然后求期望俯仰和横滚,当无人机不处于速度控制时,期望横滚等于横滚杆量(-1到1)乘与最大允许横滚(默认35度),期望俯仰也是同样的。得到期望横滚和俯仰还不够,我们还需要获取期望姿态对应的四元数或者旋转矩阵。
首先判断_params.opt_recover这个参数,该参数用于修复俯仰较弱的VTOL的俯仰与横滚,默认为0。然后计算航向误差,计算期望横滚俯仰下的机体坐标系Z轴,然后把该Z轴逆旋转航向回到的位置。我们知道,PX4的旋转是先转航向在转俯仰,最后是横滚,首先求期望俯仰横滚的Z轴,这时候是没有进行航向旋转的,然后反向旋转航向,得到的就是当前航向下的期望横滚和俯仰。最简单是解释就是,先保证俯仰横滚,航向能不能保证就看天意了。如果航向能保证,那么期望姿态就是正确的,如果航向不能保证,那么起码飞控能保证横滚俯仰的正确性,这个是由于VTOL的特性决定的。
然后不管横滚、俯仰有没有被矫正,直接把期望的航向,俯仰,横滚组合求出期望姿态的四元数,然后放到期望姿态中去。

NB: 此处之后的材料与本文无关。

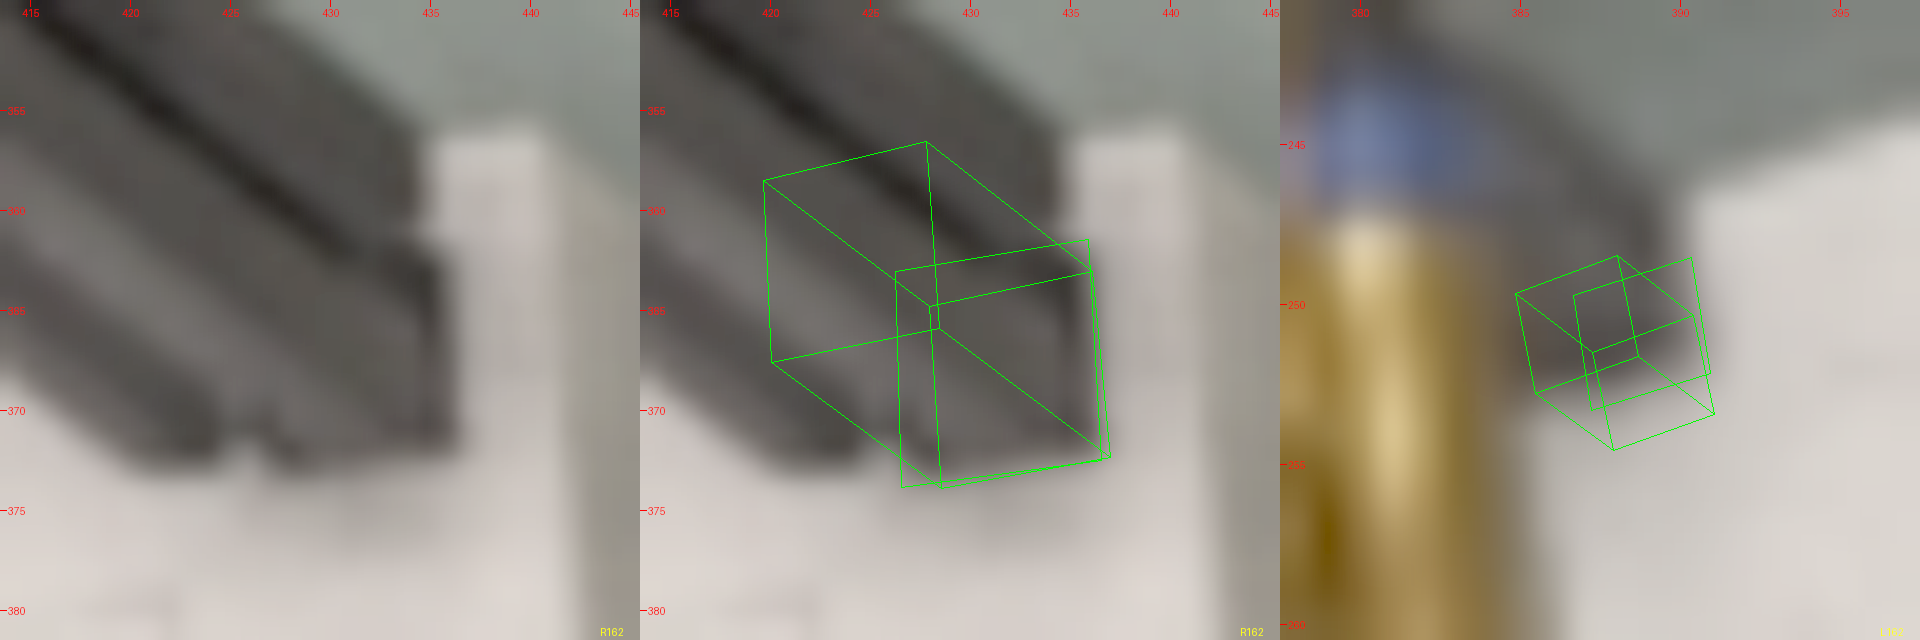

/* control throttle directly if no climb rate controller is active */
if (!_control_mode.flag_control_climb_rate_enabled) {
float thr_val = throttle_curve(_manual.z, _params.thr_hover);
_att_sp.thrust = math::min(thr_val, _manual_thr_max.get());
/* enforce minimum throttle if not landed */
if (!_vehicle_land_detected.landed) {
_att_sp.thrust = math::max(_att_sp.thrust, _manual_thr_min.get());
}
}
/* control roll and pitch directly if no aiding velocity controller is active */
if (!_control_mode.flag_control_velocity_enabled) {
_att_sp.roll_body = _manual.y * _params.man_roll_max;
_att_sp.pitch_body = -_manual.x * _params.man_pitch_max;
/* only if optimal recovery is not used, modify roll/pitch */
if (_params.opt_recover <= 0) {
// construct attitude setpoint rotation matrix. modify the setpoints for roll
// and pitch such that they reflect the user's intention even if a yaw error
// (yaw_sp - yaw) is present. In the presence of a yaw error constructing a rotation matrix
// from the pure euler angle setpoints will lead to unexpected attitude behaviour from
// the user's view as the euler angle sequence uses the yaw setpoint and not the current
// heading of the vehicle.
// calculate our current yaw error
float yaw_error = _wrap_pi(_att_sp.yaw_body - _yaw);
// compute the vector obtained by rotating a z unit vector by the rotation
// given by the roll and pitch commands of the user
math::Vector<3> zB = {0, 0, 1};
math::Matrix<3, 3> R_sp_roll_pitch;
R_sp_roll_pitch.from_euler(_att_sp.roll_body, _att_sp.pitch_body, 0);
math::Vector<3> z_roll_pitch_sp = R_sp_roll_pitch * zB;
// transform the vector into a new frame which is rotated around the z axis
// by the current yaw error. this vector defines the desired tilt when we look
// into the direction of the desired heading
math::Matrix<3, 3> R_yaw_correction;
R_yaw_correction.from_euler(0.0f, 0.0f, -yaw_error);
z_roll_pitch_sp = R_yaw_correction * z_roll_pitch_sp;
// use the formula z_roll_pitch_sp = R_tilt * [0;0;1]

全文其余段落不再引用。